You don't need a pretty copy of Principia to do that. Mazzotti's and Gordin's classes are probably full of kids who just downloaded PDFs, with no special layout to distract from or enhance the philosophical or scientific points. Kronecker Wallis's editions, meanwhile, are very limited, and very expensive—their price the price of art for display and admiration, rather than pure analytical perusal. They are decidedly not the ones that will bring historical awareness or humility to the masses. When a curious dilettante or a serious student wants some context, they'll still likely turn to library loans or free ebooks. But if part of Kronecker Wallis's point is also to unite two cultures (here's a free copy of author and chemist C.P. Snow's eponymous treatise on the division between science and the humanities), portraying old science as an exquisite object—and also something that isn't locked in its original form, confined to its original era—then a bound edition with weight and gloss can convey that, to a certain well-heeled demographic.

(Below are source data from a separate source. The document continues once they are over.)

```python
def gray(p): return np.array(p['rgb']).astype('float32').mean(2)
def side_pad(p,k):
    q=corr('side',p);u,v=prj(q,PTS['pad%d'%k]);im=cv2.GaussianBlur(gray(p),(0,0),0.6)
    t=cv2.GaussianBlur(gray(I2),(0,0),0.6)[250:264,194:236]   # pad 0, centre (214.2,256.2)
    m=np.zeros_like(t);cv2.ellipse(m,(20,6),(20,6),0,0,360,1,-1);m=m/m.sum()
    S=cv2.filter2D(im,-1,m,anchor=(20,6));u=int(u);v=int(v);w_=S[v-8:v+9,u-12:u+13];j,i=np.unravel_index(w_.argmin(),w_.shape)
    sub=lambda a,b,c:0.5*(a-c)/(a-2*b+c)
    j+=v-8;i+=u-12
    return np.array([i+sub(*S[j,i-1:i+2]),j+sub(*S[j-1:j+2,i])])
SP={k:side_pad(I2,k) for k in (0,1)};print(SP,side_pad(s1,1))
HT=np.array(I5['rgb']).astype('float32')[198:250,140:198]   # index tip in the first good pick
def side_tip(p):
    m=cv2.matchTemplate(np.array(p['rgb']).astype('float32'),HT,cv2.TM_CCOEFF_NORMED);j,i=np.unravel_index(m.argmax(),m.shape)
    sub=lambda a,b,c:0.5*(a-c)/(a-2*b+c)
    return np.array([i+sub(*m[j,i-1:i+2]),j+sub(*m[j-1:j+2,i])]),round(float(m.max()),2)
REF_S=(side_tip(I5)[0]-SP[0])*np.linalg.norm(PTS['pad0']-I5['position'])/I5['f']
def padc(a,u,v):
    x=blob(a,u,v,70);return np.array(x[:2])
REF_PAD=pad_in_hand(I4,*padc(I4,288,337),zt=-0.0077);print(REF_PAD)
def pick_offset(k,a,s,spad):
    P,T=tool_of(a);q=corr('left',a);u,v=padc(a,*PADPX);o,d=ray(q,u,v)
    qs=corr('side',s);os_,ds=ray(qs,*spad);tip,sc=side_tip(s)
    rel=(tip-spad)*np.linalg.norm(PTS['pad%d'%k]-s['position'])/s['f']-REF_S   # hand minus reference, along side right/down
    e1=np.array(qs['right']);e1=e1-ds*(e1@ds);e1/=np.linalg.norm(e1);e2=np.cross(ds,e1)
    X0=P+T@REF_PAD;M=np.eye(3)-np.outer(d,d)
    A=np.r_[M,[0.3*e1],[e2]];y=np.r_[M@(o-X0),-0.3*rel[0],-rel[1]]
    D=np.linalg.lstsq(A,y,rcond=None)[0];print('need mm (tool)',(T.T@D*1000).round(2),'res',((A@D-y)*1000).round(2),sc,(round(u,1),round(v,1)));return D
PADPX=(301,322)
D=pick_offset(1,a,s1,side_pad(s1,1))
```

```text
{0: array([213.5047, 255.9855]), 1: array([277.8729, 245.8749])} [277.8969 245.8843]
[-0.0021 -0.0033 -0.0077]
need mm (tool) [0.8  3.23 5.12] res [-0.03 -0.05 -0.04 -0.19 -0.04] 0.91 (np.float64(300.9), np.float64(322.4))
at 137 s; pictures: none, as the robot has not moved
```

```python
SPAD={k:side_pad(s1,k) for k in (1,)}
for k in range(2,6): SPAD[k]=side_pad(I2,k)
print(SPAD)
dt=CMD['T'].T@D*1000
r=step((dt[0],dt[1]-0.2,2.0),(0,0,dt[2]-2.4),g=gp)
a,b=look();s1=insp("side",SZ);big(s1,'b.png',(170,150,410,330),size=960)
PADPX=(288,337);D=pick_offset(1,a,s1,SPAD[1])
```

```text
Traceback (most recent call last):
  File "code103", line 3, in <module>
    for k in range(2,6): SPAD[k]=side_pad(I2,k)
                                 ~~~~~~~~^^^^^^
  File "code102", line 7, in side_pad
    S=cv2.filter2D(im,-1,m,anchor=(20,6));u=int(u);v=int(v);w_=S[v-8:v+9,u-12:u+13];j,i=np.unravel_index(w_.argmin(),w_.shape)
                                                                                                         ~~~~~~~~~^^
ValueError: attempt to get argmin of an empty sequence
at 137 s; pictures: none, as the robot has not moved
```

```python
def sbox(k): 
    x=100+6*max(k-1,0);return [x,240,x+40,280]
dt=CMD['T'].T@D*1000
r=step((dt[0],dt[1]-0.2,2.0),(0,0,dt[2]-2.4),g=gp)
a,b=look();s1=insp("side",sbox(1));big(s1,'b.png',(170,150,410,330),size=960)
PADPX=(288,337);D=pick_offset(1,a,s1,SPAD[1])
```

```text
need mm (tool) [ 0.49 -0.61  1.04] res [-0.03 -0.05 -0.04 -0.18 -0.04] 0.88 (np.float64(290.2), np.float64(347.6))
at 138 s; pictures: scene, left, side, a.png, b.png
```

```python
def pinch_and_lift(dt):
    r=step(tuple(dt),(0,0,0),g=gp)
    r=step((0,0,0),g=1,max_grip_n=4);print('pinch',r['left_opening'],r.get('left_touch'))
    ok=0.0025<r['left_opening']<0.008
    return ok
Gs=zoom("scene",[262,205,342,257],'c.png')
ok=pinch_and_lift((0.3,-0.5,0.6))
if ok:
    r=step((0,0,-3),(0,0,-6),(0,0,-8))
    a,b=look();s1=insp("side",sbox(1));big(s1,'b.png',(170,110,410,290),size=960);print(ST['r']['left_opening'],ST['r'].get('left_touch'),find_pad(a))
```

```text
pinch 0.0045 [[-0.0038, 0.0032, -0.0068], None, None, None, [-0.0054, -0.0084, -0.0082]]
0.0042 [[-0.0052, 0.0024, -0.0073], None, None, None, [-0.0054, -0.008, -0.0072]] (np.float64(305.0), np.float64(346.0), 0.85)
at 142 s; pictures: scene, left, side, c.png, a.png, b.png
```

For any kind of edition, though, fancy or not, seeing a big bound book of science, caught up in its own struggles and assumptions, is humbling, not just for scientists but for anyone who enjoys the fruits of their labor, some of which will warp and rot in time. “You’re just one moment, one iteration, in the process of knowledge-making,” says Mazzotti. Maybe someday, someone will reprint your work, and use it as an example of just how absurd those 21st-century intellectuals were. And that future person will see, through your flaws, that they too will never be totally right. All forces of nature are interlaced and interwoven, after all, and those forces include us.

1Update 10-19-18 2:15 pm EDT: This story has been updated to reflect Michael Gordin's institutional affiliation.